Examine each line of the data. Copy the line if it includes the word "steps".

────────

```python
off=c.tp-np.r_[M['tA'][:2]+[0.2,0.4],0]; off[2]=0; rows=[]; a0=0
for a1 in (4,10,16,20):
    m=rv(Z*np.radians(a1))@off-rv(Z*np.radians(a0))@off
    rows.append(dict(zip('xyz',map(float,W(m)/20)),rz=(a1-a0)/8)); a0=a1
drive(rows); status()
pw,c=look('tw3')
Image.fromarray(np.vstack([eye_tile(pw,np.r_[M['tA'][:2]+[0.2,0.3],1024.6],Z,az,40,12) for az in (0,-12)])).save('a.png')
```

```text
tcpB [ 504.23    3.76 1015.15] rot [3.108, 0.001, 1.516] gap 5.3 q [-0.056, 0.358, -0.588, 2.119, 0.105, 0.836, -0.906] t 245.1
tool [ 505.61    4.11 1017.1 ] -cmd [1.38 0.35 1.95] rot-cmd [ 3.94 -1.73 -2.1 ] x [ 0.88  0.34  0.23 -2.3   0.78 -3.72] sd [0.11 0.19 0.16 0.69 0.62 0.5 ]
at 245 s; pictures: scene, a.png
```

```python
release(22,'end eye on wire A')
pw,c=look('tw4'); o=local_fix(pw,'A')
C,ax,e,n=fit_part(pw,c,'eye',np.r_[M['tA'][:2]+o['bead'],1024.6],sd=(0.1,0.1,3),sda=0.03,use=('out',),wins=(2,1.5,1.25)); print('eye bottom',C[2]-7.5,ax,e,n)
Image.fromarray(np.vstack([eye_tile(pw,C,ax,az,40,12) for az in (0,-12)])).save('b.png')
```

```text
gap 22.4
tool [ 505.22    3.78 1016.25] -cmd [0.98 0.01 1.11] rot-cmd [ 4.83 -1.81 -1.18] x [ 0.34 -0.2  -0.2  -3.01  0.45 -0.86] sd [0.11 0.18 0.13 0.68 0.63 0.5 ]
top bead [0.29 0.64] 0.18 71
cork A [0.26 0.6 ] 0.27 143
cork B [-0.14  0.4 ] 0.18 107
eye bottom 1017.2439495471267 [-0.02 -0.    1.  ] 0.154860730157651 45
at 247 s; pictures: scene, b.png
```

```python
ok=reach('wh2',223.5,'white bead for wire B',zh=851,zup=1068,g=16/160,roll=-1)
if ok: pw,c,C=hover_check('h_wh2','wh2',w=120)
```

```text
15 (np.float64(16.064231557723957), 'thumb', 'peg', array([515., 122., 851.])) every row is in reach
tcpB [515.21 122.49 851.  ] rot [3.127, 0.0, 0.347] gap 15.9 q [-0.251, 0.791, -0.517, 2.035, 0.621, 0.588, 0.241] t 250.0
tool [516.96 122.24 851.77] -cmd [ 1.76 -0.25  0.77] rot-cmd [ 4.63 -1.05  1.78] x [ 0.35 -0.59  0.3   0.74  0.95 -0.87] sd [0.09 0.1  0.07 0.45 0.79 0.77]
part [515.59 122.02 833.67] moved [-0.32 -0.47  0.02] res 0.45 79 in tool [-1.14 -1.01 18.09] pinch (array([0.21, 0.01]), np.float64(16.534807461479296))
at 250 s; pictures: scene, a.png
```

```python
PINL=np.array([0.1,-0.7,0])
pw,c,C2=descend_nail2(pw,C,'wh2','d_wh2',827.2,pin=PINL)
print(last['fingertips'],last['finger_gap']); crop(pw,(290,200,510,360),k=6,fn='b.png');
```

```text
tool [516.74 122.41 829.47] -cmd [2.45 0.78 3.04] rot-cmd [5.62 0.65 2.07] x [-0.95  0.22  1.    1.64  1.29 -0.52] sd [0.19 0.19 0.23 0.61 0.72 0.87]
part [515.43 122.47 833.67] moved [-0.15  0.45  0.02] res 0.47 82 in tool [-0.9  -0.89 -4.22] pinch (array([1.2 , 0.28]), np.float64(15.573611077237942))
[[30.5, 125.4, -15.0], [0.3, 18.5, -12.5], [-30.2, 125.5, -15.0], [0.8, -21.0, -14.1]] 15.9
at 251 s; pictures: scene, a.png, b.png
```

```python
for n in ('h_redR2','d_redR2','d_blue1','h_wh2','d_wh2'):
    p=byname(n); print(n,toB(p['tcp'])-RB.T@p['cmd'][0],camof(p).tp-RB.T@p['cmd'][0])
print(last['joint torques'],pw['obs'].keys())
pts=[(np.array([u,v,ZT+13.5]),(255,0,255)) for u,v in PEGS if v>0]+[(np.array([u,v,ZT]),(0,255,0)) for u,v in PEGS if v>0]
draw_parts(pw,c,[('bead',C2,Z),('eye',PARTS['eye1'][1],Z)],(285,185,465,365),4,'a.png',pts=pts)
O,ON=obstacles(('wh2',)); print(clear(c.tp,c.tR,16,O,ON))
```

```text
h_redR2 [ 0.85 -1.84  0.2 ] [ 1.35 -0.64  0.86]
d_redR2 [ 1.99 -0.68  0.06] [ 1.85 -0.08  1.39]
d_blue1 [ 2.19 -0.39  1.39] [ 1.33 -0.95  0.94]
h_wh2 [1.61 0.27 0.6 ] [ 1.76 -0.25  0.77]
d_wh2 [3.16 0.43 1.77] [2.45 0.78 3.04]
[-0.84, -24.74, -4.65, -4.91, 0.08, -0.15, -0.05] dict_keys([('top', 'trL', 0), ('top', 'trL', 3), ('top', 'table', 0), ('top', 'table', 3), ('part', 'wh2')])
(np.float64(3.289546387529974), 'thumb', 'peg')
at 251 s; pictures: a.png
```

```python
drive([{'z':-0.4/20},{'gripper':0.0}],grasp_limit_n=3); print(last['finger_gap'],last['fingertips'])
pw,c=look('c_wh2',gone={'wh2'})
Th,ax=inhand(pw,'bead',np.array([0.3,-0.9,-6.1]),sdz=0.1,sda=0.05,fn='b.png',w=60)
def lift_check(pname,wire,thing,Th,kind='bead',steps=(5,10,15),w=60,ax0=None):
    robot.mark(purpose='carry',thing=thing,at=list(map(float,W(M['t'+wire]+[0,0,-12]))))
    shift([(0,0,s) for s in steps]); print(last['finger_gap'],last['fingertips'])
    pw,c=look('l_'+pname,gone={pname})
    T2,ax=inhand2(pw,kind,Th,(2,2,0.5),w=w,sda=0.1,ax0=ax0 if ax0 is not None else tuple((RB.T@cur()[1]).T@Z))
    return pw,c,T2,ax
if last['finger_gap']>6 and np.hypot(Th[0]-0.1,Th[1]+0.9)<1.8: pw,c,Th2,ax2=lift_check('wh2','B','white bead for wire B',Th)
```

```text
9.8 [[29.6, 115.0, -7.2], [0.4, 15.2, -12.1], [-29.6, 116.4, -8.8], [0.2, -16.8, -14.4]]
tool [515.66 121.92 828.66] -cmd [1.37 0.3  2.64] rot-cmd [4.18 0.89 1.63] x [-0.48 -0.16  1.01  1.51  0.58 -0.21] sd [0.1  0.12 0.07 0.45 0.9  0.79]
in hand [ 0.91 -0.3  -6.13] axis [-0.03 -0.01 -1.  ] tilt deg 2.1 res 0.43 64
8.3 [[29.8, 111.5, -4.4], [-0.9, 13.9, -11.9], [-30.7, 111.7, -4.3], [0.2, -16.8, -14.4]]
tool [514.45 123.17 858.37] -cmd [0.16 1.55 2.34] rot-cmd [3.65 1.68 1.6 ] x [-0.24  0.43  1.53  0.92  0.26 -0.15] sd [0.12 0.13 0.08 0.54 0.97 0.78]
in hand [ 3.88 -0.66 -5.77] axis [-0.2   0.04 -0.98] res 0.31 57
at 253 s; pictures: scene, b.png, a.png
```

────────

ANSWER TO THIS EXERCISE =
def lift_check(pname,wire,thing,Th,kind='bead',steps=(5,10,15),w=60,ax0=None):
    shift([(0,0,s) for s in steps]); print(last['finger_gap'],last['fingertips'])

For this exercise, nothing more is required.